A riferirlo, giovedì 23 aprile, il quotidiano arabo al-Araby al-Jadeed, il quale ha riportato che Mosca, Ankara e Teheran hanno ribadito l’importanza del cessate il fuoco e si sono impegnate per raggiungere una soluzione politica in Siria. Tuttavia, fonti locali hanno rivelato che, nella mattina del 23 aprile, le forze dell’esercito siriano, affiliato al presidente Bashar al-Assad, hanno condotto bombardamenti contro villaggi situati nella periferia Sud di Idlib. All’alba del medesimo giorno, un attacco missilistico ha interessato le aree di al-Fateera e Jabal al-Zawiya, a cui le forze di opposizione hanno cercato di rispondere. Parallelamente, aerei di ricognizione russi hanno continuato a sorvolare le zone meridionali del governatorato.

A detta delle organizzazioni umanitarie operanti nella regione, seppure sporadici, tali attacchi impediscono ai rifugiati di fare ritorno nelle proprie abitazioni, oltre a rappresentare una violazione della tregua stabilita il 5 marzo scorso dal presidente turco, Recep Tayyip Erdogan, ed il suo omologo russo, Vladimir Putin.

In tale quadro, il 22 aprile, Ankara, Mosca e Teheran hanno tenuto un meeting da remoto, da inserirsi nei cosiddetti “colloqui di Astana”, in cui i tre Paesi svolgono il ruolo di garanti.

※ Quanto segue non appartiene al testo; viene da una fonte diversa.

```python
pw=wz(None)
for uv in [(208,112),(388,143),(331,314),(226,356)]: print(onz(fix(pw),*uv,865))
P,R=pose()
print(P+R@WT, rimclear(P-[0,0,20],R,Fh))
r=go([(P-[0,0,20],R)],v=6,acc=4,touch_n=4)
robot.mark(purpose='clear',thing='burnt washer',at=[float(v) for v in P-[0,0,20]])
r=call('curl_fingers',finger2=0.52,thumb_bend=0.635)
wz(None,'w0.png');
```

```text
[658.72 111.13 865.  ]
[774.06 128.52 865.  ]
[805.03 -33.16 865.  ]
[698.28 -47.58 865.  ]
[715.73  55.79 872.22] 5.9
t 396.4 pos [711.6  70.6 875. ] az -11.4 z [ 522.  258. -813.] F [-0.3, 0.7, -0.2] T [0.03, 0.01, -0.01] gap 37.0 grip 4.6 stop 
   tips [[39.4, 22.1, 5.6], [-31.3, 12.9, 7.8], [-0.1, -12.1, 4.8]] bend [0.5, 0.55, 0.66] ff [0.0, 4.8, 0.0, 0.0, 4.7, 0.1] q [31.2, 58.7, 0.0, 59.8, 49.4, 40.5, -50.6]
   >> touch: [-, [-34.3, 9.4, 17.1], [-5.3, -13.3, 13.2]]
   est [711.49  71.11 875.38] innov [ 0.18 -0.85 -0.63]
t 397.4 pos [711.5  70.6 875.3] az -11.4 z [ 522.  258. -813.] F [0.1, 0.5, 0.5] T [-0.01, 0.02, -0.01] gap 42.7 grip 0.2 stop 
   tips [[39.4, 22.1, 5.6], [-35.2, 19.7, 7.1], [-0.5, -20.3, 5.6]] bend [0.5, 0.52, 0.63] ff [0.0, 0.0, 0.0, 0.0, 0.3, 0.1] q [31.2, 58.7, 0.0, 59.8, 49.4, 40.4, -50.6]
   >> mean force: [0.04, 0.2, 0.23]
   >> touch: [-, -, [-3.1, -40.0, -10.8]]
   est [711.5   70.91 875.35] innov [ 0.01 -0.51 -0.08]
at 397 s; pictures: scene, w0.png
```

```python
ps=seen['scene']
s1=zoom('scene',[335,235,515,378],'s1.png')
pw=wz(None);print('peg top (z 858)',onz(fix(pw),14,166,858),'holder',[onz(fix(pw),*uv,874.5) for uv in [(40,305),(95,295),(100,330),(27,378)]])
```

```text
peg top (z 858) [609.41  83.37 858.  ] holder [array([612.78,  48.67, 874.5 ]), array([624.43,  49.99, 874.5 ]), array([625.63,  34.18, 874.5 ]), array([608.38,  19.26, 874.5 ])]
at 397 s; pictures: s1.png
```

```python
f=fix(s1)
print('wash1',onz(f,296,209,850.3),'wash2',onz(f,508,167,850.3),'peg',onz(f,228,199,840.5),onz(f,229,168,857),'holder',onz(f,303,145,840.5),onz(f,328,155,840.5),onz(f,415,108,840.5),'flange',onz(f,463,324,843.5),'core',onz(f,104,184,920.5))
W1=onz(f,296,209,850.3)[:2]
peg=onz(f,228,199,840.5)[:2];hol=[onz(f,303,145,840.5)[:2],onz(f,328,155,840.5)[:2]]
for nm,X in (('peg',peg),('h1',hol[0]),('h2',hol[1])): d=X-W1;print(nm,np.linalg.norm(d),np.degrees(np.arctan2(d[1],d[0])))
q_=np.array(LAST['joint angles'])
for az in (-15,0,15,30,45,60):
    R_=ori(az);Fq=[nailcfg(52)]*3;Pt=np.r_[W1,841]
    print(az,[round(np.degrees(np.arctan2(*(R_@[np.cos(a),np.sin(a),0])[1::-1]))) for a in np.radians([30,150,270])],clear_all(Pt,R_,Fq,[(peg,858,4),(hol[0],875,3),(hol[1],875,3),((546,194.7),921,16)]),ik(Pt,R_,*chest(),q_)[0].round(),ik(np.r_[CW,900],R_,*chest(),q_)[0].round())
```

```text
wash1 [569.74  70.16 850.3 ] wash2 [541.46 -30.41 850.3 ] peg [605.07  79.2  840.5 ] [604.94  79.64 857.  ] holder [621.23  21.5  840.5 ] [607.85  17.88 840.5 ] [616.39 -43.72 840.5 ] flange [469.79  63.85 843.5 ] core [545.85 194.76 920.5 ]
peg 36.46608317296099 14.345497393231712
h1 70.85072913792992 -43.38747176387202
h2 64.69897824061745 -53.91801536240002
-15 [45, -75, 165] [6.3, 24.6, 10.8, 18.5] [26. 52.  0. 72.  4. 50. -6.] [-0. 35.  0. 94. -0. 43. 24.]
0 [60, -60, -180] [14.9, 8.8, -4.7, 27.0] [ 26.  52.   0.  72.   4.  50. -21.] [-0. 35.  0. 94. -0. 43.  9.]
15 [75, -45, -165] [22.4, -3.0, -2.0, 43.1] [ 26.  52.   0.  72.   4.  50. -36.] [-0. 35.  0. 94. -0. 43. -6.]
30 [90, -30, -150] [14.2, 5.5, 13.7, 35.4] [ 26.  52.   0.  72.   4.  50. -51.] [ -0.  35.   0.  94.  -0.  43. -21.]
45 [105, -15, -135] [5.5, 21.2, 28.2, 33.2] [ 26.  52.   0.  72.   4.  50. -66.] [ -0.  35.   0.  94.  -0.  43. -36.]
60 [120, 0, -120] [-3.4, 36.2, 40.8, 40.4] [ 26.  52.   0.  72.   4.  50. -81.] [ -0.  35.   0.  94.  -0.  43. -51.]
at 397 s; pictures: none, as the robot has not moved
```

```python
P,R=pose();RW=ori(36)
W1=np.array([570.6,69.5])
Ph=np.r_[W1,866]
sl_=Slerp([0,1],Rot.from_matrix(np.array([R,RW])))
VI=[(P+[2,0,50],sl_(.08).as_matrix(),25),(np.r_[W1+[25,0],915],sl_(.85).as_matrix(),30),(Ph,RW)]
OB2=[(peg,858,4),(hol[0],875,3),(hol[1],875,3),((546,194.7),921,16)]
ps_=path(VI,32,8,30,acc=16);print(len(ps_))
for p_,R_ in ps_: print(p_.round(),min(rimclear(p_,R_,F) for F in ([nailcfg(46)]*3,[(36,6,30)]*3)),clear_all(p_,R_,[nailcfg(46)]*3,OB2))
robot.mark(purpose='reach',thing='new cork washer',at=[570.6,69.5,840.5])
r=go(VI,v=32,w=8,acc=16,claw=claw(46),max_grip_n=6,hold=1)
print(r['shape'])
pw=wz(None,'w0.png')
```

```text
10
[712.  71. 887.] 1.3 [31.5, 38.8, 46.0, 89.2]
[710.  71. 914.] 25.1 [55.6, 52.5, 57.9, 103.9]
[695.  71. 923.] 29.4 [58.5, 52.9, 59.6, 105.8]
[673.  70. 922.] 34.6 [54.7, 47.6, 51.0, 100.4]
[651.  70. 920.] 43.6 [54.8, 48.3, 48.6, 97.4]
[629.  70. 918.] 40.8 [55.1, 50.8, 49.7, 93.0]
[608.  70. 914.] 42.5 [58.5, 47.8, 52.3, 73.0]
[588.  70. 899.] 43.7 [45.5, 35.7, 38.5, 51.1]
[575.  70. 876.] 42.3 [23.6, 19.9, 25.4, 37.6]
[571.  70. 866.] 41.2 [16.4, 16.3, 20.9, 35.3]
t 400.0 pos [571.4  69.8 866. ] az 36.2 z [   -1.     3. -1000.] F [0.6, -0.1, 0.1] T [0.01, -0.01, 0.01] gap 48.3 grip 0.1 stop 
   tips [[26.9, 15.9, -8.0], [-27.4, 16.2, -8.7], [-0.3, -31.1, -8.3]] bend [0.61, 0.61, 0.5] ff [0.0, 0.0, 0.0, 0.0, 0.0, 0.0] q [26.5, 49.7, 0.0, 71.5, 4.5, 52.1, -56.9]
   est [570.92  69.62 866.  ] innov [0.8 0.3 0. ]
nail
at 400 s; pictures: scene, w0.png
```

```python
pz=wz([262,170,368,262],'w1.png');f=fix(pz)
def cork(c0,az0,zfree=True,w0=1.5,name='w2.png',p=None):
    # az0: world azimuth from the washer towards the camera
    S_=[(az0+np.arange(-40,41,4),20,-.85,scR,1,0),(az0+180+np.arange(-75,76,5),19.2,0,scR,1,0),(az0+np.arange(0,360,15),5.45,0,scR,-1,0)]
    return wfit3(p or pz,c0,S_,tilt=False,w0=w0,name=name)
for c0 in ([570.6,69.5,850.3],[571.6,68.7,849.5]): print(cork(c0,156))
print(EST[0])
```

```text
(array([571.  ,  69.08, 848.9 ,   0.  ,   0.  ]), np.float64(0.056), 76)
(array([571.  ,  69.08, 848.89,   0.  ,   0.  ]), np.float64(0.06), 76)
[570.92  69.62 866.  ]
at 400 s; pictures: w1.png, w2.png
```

L’obiettivo principale di tale ciclo di incontri è trovare una soluzione permanente al perdurante conflitto civile in Siria, toccando altresì tematiche quali l’elaborazione di una costituzione per il “dopoguerra”, la transizione politica, la sicurezza e il ritorno dei rifugiati. Il primo meeting si è tenuto nel mese di gennaio 2017 in Turchia, con l’obiettivo di rafforzare ulteriormente i colloqui di pace di Ginevra, promossi dalle Nazioni Unite, mentre l’ultimo, il 14esimo, ha avuto luogo il 10 e 11 dicembre 2019.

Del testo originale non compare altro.